Technical education requires complete reforms. There are some 1500 technical training institutions in Pakistan with about a thousand of them in the public sector. They need to be upgraded by converting 10 percent of them into teacher training centers in collaboration with countries such as Germany, Sweden, Australia and China. The well-trained teachers thus produced with foreign accreditation should then be absorbed in the remaining 90 percent of the institutions. The uplifting of this sector will have huge beneficial effects on the growth of our industries and on the quality of our products for exports.

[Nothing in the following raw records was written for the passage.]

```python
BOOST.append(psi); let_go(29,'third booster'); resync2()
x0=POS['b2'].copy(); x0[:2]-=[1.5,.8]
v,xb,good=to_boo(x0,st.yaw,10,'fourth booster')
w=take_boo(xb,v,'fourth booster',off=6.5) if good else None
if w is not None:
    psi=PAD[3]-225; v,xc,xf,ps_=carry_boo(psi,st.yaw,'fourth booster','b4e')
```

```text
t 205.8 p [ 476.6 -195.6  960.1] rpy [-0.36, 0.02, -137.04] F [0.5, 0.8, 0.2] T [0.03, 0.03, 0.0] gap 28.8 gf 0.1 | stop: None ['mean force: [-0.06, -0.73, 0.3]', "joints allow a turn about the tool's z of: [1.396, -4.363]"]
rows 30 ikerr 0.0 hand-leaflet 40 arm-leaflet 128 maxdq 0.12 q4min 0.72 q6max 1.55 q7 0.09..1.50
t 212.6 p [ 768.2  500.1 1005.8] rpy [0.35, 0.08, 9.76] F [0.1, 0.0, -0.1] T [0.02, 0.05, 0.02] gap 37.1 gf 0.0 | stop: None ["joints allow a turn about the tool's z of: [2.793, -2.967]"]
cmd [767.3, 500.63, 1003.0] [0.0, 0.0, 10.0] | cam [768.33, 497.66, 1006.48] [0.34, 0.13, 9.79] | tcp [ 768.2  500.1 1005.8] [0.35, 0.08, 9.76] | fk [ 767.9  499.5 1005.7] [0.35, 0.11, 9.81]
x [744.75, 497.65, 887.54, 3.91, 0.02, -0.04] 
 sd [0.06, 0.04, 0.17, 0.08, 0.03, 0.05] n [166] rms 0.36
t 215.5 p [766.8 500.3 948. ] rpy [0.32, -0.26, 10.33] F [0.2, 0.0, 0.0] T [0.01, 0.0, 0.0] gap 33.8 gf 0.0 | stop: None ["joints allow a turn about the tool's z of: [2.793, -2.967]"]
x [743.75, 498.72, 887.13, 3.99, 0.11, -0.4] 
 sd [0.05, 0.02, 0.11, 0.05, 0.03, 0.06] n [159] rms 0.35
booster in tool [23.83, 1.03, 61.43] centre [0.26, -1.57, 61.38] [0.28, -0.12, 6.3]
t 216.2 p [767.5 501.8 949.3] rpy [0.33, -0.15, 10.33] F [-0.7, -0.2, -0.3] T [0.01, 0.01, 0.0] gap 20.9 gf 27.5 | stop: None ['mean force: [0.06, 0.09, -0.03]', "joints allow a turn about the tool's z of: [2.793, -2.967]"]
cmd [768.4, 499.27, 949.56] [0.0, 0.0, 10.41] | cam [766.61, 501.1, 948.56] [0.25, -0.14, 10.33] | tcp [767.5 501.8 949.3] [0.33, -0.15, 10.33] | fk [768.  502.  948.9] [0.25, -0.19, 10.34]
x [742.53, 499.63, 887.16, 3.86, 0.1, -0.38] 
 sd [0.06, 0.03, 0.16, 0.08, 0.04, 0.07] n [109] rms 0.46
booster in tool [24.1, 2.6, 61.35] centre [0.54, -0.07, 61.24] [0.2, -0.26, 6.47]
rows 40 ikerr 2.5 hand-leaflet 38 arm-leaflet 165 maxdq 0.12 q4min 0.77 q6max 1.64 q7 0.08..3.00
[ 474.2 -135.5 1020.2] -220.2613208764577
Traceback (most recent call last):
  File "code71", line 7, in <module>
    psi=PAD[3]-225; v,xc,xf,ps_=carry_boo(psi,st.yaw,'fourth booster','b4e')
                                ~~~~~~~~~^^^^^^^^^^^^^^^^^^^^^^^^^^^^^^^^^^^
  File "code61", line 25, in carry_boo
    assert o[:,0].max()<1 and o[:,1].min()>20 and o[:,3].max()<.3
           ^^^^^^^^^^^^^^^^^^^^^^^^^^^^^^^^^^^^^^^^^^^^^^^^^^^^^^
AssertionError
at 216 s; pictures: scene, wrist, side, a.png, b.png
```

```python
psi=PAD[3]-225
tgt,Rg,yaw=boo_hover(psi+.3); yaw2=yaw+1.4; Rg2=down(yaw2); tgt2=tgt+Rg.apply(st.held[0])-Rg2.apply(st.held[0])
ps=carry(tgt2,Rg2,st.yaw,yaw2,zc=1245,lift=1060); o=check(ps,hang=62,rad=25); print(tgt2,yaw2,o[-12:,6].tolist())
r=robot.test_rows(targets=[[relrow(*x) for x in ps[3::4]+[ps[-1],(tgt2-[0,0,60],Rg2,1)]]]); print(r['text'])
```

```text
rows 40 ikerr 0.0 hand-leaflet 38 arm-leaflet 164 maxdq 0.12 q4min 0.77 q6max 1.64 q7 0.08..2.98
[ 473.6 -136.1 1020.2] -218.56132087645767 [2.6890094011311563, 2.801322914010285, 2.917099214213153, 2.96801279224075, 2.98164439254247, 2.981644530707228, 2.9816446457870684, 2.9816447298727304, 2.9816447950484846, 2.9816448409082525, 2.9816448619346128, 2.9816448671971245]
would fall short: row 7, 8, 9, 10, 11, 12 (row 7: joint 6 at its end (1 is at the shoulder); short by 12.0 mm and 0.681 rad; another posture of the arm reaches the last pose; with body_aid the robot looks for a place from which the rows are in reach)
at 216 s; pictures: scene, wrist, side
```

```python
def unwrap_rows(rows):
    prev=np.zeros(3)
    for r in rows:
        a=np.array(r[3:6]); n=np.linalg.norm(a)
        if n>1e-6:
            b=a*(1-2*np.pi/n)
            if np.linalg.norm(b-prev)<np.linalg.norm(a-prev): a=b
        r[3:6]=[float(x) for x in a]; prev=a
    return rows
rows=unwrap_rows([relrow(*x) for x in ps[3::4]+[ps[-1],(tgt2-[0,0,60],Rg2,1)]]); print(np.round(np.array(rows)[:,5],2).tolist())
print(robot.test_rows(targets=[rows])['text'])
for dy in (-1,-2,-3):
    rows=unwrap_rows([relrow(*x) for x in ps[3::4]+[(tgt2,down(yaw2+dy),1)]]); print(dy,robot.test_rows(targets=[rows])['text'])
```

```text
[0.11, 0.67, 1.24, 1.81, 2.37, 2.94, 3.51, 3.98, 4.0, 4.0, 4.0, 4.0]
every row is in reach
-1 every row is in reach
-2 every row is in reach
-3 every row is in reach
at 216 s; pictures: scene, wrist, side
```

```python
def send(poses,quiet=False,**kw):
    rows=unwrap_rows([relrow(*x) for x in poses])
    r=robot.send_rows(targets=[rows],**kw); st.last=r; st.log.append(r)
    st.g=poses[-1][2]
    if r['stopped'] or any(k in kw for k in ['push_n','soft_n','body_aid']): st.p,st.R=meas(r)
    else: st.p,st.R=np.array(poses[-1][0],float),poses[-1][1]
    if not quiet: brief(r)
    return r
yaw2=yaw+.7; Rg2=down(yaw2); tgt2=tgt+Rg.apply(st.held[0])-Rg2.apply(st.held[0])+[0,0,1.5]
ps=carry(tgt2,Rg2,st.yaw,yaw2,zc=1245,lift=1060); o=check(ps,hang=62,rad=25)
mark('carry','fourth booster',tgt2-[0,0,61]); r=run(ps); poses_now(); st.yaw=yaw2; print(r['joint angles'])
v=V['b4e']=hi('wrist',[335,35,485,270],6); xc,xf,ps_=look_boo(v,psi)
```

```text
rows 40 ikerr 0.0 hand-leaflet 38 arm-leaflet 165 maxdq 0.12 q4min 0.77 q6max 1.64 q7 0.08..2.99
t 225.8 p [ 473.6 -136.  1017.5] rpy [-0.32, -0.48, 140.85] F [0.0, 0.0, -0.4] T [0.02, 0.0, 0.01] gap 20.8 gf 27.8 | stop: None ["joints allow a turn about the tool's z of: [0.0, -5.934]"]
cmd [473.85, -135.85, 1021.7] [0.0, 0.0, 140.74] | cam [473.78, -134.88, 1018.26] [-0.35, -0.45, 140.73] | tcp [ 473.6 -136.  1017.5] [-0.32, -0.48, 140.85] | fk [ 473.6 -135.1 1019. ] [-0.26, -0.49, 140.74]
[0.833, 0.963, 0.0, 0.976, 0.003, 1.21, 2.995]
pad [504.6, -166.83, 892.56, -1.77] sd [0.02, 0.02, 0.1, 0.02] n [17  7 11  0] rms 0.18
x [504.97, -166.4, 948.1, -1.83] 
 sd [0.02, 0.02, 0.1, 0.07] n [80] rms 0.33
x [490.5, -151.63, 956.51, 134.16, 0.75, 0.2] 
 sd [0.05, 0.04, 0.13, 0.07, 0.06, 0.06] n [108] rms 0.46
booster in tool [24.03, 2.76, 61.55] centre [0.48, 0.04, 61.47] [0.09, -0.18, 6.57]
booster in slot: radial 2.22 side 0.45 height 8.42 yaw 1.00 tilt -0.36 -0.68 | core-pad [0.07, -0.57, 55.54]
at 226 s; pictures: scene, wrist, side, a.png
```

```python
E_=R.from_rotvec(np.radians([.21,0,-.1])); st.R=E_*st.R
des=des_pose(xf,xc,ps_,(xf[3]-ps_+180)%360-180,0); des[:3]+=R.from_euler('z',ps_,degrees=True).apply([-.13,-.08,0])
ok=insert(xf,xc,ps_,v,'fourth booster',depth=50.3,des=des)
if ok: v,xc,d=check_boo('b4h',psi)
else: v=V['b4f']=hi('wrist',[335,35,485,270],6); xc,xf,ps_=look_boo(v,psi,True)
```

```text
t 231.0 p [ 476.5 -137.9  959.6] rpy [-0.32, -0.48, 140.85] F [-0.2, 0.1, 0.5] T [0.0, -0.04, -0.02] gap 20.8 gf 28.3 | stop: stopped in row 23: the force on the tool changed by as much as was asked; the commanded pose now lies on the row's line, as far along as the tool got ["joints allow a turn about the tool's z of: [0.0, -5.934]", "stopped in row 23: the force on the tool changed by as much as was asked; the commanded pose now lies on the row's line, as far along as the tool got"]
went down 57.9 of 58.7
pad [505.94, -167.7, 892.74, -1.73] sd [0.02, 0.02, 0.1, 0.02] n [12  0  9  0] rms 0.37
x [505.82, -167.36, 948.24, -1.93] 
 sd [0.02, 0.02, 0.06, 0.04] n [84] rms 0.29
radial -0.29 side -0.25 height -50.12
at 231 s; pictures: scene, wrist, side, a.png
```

Higher education has been in the doldrums in recent years. There are several issues that require immediate attention. First, to promote industrial research, a rolling five-billion-rupee research fund needs to be created through which universities and industries may make joint applications to solve specific industrial problems and to support the development and adoption of new emerging technologies by industry. Such a program for university-industry linkages was initiated when I was chairman of the HEC but it was not continued.

Another programme that needs to be restarted is to support the costs of international patents from our universities and research centers, for intellectual property protection. The tenure track system of faculty appointments has withered away with minimal salary increases. This too must be revived with 300 percent higher salaries than in the BPS system, as was the case when it was originally launched. Appointments under this system are made on contract with regular evaluation of productivity by foreign experts. All new faculty appointments should be made in this system and the old BPS system phased out, as the tenure track system ensures retention of good quality faculty only.

A network of quality engineering training institutes and universities of applied engineering should be set up on the model of the Pak Austrian Fachhochschule in Haripur, Hazara in which eight foreign engineering universities have agreed to partner, three from Austria and five from China. These, along with a whole host of other measures, will help transition Pakistan from the trappings of a low value-added agricultural economy, and transform it into a powerful knowledge economy.

The time to act is now, as tomorrow never comes in such matters. Feudal forces always succeed to give low priority to the critical issue of education when approving the national budget. Prime Minister Imran Khan must bulldoze the concept of a National Education Emergency through and ensure appropriate allocations for it in the next budget.